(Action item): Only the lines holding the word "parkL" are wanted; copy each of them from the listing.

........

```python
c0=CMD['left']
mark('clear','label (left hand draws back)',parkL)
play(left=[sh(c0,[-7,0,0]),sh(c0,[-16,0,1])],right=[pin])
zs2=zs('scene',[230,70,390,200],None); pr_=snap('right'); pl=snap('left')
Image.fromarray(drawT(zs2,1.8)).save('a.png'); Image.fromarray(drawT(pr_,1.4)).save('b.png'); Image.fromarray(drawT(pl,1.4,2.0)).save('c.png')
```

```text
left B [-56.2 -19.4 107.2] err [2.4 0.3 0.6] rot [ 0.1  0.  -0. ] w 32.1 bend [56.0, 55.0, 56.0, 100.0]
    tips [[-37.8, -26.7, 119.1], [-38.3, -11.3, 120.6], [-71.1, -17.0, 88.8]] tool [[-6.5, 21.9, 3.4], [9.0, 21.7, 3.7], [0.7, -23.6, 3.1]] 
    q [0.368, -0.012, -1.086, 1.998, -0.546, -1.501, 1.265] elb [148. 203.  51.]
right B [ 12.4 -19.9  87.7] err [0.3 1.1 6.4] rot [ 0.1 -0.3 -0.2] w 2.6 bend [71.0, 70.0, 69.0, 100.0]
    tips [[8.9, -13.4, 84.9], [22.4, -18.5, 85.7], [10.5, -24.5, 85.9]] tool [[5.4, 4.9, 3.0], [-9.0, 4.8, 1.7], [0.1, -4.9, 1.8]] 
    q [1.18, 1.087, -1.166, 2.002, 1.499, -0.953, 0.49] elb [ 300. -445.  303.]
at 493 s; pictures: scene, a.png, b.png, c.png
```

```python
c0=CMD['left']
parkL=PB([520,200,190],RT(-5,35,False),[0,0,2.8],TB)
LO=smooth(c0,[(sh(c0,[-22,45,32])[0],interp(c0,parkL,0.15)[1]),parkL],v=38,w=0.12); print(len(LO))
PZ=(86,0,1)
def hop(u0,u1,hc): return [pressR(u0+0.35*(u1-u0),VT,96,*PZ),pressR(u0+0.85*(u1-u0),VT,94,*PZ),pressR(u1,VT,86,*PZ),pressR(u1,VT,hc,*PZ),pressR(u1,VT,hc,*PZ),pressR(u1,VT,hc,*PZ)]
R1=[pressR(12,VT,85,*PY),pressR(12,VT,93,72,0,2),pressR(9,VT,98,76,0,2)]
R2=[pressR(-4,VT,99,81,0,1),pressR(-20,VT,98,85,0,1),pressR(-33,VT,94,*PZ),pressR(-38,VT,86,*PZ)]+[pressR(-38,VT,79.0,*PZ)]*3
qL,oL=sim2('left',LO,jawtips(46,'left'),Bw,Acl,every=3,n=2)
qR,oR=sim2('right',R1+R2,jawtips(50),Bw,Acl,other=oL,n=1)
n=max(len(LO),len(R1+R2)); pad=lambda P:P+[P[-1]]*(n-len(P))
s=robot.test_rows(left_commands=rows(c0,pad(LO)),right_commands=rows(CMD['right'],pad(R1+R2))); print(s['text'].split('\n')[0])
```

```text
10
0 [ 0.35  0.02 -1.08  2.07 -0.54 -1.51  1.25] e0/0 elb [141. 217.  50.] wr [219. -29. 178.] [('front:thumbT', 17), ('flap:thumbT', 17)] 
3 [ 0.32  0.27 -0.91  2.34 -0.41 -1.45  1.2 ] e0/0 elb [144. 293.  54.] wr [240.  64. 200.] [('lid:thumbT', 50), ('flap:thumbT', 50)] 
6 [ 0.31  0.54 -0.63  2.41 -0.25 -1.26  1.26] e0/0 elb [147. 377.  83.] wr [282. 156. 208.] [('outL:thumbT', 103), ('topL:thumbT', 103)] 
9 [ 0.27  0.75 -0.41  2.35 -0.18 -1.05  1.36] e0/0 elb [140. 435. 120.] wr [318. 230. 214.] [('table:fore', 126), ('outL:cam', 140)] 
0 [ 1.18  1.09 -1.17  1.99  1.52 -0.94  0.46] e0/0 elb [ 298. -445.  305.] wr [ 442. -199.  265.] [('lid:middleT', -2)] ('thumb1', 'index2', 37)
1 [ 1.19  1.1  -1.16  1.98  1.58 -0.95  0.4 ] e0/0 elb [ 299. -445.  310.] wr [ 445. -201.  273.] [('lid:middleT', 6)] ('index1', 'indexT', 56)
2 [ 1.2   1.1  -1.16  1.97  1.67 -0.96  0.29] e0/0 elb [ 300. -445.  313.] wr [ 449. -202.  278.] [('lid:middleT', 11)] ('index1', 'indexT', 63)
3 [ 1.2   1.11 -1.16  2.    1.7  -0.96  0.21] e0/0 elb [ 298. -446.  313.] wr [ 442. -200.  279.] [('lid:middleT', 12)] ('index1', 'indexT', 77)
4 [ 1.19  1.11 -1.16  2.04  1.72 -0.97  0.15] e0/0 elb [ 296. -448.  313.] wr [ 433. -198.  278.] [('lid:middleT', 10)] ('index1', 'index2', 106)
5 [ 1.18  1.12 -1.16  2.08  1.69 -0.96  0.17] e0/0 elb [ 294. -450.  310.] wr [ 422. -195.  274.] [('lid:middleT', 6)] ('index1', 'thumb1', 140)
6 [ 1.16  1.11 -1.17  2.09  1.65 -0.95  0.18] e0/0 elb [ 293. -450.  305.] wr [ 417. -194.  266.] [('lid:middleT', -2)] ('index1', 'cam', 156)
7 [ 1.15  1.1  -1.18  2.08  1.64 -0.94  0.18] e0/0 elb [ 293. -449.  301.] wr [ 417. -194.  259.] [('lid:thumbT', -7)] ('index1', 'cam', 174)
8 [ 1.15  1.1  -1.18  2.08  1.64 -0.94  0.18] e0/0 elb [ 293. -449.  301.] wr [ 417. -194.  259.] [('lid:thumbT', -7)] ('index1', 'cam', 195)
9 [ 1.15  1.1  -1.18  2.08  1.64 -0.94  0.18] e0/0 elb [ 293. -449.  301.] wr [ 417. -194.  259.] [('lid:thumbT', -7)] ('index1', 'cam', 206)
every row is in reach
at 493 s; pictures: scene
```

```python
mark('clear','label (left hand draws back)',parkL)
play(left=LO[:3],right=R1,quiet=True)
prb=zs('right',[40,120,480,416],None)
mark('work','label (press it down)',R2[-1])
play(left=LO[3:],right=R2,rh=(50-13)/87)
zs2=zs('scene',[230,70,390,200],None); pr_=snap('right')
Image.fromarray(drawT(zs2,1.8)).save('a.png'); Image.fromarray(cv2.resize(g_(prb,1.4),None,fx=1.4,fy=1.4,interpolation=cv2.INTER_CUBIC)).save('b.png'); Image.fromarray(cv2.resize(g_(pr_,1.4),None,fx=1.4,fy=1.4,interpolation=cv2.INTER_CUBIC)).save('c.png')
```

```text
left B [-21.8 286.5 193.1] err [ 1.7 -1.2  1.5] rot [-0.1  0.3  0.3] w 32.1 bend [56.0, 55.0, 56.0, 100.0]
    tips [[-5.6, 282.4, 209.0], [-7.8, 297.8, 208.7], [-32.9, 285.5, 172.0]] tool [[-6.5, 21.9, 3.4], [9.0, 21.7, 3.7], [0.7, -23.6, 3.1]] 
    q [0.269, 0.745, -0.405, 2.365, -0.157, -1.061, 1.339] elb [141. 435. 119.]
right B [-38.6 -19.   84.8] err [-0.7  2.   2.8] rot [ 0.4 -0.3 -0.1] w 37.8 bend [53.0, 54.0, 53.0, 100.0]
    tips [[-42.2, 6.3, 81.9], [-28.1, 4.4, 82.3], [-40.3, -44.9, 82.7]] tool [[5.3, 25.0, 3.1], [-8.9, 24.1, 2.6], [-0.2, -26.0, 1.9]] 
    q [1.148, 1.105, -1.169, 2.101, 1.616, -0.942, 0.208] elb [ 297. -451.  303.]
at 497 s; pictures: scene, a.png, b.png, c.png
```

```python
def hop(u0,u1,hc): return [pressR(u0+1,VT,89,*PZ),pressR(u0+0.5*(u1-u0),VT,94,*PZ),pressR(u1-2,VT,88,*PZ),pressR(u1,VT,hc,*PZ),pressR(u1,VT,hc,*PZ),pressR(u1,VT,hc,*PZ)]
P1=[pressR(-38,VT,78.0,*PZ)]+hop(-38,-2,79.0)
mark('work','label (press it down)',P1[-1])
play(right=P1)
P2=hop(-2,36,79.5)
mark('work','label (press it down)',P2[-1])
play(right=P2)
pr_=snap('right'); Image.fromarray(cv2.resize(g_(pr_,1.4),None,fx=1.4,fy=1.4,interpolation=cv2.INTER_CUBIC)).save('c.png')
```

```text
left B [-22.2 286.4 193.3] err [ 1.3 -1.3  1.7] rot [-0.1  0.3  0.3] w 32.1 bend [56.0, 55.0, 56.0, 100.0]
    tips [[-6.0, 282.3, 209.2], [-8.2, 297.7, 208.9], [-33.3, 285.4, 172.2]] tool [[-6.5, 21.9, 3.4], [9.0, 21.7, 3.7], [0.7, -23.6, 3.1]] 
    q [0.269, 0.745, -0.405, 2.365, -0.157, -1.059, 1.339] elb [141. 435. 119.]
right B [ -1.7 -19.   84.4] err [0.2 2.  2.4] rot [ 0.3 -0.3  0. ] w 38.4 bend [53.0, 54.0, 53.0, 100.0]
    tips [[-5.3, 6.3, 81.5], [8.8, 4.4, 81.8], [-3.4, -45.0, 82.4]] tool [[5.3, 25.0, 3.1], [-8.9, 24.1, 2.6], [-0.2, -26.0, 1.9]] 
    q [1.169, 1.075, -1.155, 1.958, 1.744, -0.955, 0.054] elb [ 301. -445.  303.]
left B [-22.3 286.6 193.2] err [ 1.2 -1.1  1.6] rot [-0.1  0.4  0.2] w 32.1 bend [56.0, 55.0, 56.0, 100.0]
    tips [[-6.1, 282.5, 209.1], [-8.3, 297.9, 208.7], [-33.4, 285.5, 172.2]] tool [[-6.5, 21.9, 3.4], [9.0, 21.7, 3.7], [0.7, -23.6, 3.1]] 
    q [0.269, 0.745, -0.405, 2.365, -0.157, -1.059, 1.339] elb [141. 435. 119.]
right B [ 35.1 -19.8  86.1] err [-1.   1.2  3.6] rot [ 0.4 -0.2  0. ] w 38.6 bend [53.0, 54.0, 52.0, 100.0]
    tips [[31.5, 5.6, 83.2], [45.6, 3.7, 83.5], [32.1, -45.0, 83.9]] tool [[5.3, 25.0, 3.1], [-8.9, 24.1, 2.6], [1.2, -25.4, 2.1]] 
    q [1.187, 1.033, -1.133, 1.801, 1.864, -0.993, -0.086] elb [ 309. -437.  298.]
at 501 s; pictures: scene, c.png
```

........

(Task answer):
mark('clear','label (left hand draws back)',parkL)
parkL=PB([520,200,190],RT(-5,35,False),[0,0,2.8],TB)
LO=smooth(c0,[(sh(c0,[-22,45,32])[0],interp(c0,parkL,0.15)[1]),parkL],v=38,w=0.12); print(len(LO))
mark('clear','label (left hand draws back)',parkL)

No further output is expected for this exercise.